Joined onstage by the San Francisco Symphony Orchestra and their Music Director Esa-Pekka Salonen, Aimard’s trusted partner-in-crime in ground-breaking performances, encompassing an extensive survey of repertoire from Beethoven to Ligeti, the Bartók recordings live up to the high standards set by the soloist’s previous collaborations with Pierre Boulez and Nikolaus Harnoncourt.

The pianist’s fourth album on Pentatone, the disc also marks the SF Symphony’s first recording with Salonen released in tangible format, appearing alongside their Apple Music Classical digital-only exclusives. Recorded live at the orchestra’s Louise M. Davies Symphony Hall home on 16-19 June 2022 and 17-19 February 2023, the three album takes come off as riveting documents of an inspired partnership, serving each concerto with special insight and evocative vigor.

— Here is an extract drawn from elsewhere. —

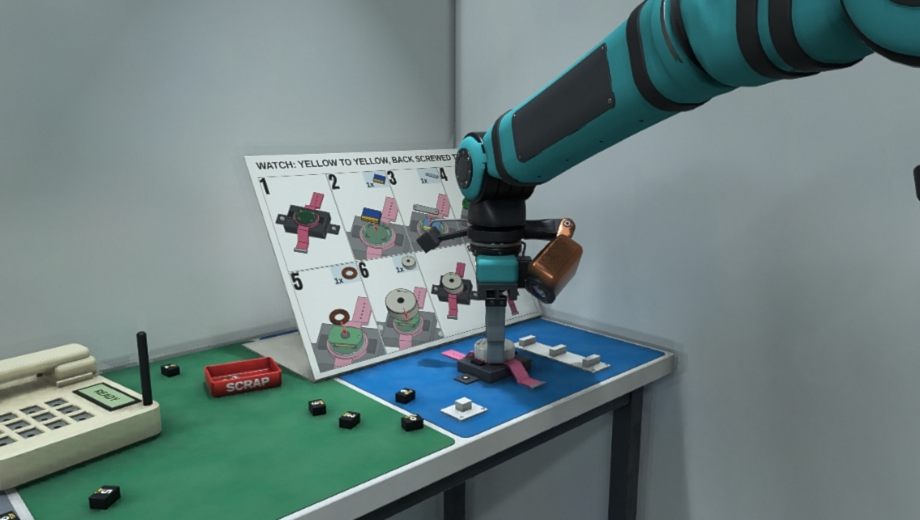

Composed between August and November 1926, Bartók’s Concerto for Piano and Orchestra No. 1 in conceived somewhat in the manner of a concerto grosso, interlocking the solo keyboard with almost omnipresent percussion section of timpani, triangle, cymbals, tam-tam, two side-drums (with and without snares) and bass drum, calling forth four players. Seemingly picking up his cue from those unforeseen instrumental textures of Stravinsky’s Les Noces (1914-17/1923), Bartók opens the door into a sonorous realm which would keep him occupied for years to come, reaching zenith with the composition of Sonata for Two Pianos and Percussion (1937), his ultimate masterpiece, and its subsequent Concerto adaptation (1940). Joining the core ensemble, there is an orchestra of duple winds, doubling piccolo, English horn and bass clarinet, four horns, two trumpets, three trombones and strings.

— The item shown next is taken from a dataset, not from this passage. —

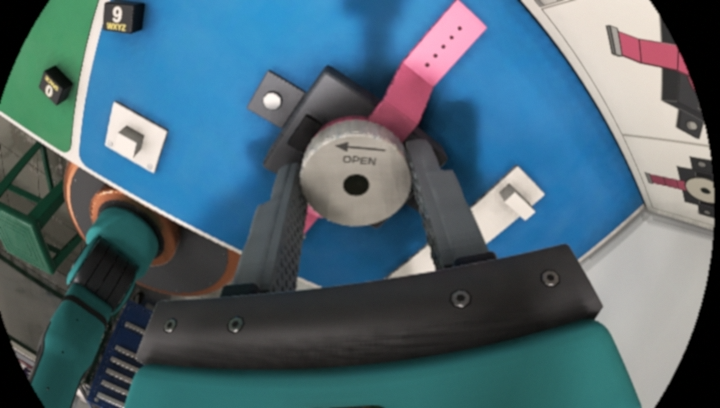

From the outset, Bartók makes it clear that this is not your ordinary concerto setup. Insistently repetitive pulsations from timpani and deep-end keyboard propel the music into Allegro moderato, joined by hollow calls from horns and trombones, followed – soon after – by trumpets. Bassoons pick up the material, leading the way into an accelerando, setting the stage for the Allegro proper. Over the 37-bar introduction, the key virtues of the Aimard, SF Symphony and Salonen team already come to fore. Register notwithstanding, the fabric is ever laid down with immaculate rhythmic precision and contrapuntal clarity, displaying full measures of keyboard and orchestral virtuosity. Regarding tempi and transitions in between, the music is always rendered with keen awareness of its kinetic demands. Here, for example, the transition from introduction to exposition is carried out in thoroughly organic manner, without resorting to borderline mannerism found on some classic recordings, such as the 1963 one by Rudolf Serkin and the Columbia Symphony under George Szell.

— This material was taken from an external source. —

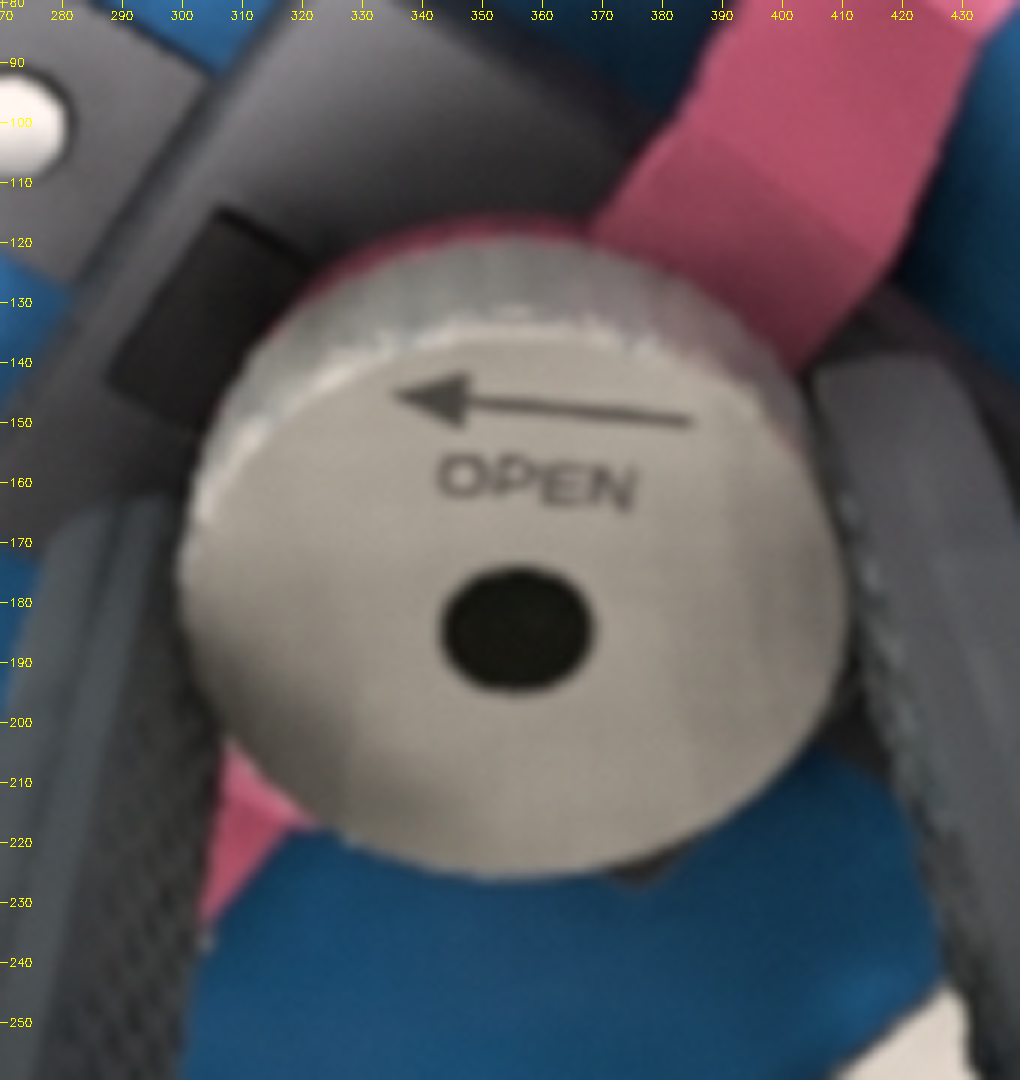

Once fully underway, the opening movement is given a terrific workout. The rhythmic energy mounts relentlessly towards a Petrushka-esque tutti burst after figure 18, followed by absolutely intriguing readings of Bartok´s central fragmentations from Aimard and the orchestra alike. From here, the movement is allowed to grow into its full whirl and vehemence, while retaining admirable clarity regarding articulation and rhythmic dissection, carried down to the very last fortissimo chord.

The-death-of-night second movement revolves around the soloist and the percussion section in sequences of spellbinding sonic imagery, slowly unfolded over some 230 bars of music. Oboe, clarinet, flute, English horn and bassoon solos emerge gradually, as the nocturnal procession travels through the phantasy soundscape, which eventually includes the horns as well. Passing by, the music then pares down to pianistic and percussive essentials, before transitioning into the Allegro molto third movement.

One of the finest takes in the discography, the Andante is performed with remarkably nuanced insight, with Aimard and the SF Symphony percussion beautifully aligned in time and dynamics under Salonen’s ever-attentive direction. The woodwind soloists convey their refined colorist spectrum with seamless transformation, providing essential contributions to the otherworldly scenery of the central movement. Out of the combined keyboard and percussion lines, textures of scintillating color are drawn, to a hallucinatory effect.

In the tour-de-force finale, the full ensemble is joined in surreal dance akin to Bartók’s ballet designs, as the soloist and the orchestra unleash their entire potential into the musical wild, giving rise to a roaring finale, awash with layered sonorous threads, all wholeheartedly embraced by Aimard, Salonen and the SF Symphony. A veritable concerto grosso, the movement is a feast of genuine collaboration, documenting shared music-making at its finest, as heard at Davies Hall on 16 and 17 June 2022; a Bartók reading to die for.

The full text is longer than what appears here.